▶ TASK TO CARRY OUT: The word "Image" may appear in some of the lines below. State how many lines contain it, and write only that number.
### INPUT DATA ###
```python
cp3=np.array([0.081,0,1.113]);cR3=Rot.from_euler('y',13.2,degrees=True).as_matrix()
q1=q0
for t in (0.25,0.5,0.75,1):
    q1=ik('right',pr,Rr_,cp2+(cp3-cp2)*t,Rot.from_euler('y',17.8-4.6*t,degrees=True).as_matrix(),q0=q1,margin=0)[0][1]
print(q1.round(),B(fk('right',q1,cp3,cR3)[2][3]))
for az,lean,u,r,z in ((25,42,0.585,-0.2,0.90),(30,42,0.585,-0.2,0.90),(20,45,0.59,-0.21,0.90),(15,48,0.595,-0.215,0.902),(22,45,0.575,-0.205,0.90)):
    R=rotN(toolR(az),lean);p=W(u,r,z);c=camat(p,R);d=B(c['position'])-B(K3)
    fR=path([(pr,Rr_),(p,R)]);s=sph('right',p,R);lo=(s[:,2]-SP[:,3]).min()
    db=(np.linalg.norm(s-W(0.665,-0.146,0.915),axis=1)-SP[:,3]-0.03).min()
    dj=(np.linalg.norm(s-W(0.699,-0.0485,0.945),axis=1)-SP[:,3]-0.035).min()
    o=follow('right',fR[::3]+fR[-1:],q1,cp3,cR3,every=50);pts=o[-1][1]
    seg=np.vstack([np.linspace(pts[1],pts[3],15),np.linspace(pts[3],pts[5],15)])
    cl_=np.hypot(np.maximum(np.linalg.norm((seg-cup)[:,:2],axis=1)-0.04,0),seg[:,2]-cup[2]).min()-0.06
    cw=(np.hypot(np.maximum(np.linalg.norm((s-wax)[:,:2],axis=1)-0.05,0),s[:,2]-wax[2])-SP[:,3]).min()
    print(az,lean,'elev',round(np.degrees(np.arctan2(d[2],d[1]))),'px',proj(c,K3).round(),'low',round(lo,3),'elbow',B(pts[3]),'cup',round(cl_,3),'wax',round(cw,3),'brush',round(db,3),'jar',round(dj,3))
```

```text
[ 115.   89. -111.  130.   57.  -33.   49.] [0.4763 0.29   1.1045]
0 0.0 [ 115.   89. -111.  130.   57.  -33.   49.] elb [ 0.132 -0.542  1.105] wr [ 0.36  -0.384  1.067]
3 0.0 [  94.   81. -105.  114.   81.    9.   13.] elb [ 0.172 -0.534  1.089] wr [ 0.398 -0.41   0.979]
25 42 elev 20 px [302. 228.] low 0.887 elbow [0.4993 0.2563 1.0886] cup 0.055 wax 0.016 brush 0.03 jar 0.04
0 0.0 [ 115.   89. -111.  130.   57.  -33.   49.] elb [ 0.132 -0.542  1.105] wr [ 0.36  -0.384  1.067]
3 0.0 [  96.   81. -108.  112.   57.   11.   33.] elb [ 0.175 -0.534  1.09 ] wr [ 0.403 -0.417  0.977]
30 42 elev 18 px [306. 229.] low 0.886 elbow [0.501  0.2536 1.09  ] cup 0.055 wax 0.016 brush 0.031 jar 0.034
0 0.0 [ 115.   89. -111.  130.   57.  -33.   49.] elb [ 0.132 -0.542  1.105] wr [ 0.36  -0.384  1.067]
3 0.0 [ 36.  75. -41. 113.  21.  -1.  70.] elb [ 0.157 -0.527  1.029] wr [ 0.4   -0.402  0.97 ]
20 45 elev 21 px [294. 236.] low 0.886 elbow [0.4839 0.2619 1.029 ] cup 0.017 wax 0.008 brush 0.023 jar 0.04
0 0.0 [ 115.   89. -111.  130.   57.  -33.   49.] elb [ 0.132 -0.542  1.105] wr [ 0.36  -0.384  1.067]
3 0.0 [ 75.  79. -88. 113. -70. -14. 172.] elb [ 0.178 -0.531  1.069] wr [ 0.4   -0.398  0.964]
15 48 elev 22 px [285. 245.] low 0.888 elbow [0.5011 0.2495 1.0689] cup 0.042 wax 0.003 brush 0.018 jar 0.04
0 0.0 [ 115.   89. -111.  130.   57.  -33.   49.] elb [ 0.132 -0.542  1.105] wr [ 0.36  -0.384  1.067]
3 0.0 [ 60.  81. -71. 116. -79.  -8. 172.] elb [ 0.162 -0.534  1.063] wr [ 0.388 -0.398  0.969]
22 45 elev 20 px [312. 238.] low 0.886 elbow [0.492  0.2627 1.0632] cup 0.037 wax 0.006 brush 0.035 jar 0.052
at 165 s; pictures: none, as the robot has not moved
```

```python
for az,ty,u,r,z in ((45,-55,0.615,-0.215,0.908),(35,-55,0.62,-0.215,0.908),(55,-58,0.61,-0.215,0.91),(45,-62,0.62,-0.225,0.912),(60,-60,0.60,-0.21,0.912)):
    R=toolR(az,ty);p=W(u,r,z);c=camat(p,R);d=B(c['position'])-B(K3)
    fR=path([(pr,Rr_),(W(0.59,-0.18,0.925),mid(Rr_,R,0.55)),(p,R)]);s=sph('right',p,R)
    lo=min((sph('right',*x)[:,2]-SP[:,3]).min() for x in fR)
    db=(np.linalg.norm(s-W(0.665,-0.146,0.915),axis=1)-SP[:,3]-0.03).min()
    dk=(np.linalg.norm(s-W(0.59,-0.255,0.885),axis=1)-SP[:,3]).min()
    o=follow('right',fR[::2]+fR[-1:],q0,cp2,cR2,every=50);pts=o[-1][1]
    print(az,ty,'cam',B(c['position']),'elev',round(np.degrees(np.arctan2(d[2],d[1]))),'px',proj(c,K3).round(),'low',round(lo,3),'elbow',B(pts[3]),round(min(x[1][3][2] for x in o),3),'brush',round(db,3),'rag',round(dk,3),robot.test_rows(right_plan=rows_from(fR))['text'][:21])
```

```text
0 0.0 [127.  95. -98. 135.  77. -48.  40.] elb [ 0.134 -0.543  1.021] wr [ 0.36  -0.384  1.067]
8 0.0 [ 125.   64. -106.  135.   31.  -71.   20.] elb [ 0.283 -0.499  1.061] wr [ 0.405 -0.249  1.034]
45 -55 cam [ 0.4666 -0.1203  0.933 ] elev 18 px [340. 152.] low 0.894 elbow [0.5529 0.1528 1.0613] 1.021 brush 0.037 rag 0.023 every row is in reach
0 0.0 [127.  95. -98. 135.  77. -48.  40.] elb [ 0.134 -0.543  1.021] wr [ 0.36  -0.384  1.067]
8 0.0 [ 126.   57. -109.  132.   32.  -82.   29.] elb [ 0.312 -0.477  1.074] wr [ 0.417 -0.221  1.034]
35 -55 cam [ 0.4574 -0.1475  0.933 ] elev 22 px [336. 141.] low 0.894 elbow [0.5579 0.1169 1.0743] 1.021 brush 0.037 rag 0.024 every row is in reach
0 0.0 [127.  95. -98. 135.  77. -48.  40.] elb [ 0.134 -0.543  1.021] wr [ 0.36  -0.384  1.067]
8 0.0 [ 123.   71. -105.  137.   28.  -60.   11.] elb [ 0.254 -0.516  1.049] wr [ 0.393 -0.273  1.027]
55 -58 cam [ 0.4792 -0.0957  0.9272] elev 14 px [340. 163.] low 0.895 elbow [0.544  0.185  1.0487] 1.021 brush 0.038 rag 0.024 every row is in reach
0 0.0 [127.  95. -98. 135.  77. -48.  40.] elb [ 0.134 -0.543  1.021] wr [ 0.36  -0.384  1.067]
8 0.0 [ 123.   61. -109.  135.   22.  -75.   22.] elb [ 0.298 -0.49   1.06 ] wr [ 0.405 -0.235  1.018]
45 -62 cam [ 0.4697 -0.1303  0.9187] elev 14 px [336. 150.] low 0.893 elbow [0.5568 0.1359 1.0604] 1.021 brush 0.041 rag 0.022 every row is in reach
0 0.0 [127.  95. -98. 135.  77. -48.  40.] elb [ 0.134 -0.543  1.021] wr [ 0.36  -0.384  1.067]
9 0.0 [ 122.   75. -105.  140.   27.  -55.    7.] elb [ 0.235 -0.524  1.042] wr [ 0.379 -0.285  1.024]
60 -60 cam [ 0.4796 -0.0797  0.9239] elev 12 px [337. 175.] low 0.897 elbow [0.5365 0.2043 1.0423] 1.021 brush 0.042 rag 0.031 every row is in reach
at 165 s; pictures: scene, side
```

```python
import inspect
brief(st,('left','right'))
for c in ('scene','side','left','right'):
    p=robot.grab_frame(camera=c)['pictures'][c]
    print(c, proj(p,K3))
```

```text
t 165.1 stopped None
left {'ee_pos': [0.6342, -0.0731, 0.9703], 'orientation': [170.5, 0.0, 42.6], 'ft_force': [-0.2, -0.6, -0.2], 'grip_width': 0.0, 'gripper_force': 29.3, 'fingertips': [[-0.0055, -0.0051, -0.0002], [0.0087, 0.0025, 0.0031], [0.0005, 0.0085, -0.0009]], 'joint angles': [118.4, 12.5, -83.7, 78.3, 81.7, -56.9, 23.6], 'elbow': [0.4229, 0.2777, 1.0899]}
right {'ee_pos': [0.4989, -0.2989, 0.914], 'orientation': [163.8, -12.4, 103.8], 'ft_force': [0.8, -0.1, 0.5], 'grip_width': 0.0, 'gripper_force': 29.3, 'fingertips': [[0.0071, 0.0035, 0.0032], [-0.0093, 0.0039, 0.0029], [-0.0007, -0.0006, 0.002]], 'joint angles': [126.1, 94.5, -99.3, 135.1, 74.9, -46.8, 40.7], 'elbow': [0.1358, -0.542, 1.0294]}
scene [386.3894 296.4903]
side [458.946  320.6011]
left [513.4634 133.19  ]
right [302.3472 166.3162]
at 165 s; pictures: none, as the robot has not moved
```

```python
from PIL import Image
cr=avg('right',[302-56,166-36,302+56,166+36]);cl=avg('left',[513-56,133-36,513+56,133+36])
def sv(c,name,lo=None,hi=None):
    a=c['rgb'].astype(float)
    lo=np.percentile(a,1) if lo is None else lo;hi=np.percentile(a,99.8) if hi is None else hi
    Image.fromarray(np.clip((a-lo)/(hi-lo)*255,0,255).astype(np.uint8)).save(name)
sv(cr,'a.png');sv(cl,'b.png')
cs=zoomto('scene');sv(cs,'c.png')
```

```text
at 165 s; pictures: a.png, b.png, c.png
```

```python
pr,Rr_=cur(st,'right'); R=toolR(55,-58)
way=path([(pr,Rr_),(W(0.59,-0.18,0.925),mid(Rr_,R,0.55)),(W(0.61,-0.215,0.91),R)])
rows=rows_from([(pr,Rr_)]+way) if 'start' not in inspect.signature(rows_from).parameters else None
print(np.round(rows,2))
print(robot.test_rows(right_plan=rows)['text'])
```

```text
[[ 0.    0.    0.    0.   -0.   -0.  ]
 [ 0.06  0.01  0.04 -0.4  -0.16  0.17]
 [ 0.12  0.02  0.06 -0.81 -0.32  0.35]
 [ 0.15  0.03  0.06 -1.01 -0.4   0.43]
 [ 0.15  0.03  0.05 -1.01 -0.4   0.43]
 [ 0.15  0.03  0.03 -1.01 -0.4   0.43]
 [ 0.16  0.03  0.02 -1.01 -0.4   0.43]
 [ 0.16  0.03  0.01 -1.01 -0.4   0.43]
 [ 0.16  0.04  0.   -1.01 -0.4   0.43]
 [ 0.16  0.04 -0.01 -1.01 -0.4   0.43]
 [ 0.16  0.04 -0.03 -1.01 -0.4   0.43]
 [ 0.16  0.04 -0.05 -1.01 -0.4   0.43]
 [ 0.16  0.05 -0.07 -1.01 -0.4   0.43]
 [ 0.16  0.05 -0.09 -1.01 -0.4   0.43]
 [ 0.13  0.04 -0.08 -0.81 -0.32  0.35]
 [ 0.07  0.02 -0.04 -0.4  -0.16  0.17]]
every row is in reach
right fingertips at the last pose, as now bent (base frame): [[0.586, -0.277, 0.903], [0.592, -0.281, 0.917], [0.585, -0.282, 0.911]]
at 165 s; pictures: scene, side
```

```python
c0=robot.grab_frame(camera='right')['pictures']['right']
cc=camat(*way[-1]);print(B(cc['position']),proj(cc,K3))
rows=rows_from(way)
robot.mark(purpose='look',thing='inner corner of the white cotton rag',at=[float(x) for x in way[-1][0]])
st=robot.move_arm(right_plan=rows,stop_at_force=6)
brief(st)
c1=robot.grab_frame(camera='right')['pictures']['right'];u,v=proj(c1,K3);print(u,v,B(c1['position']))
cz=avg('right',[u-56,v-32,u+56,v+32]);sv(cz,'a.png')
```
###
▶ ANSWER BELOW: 2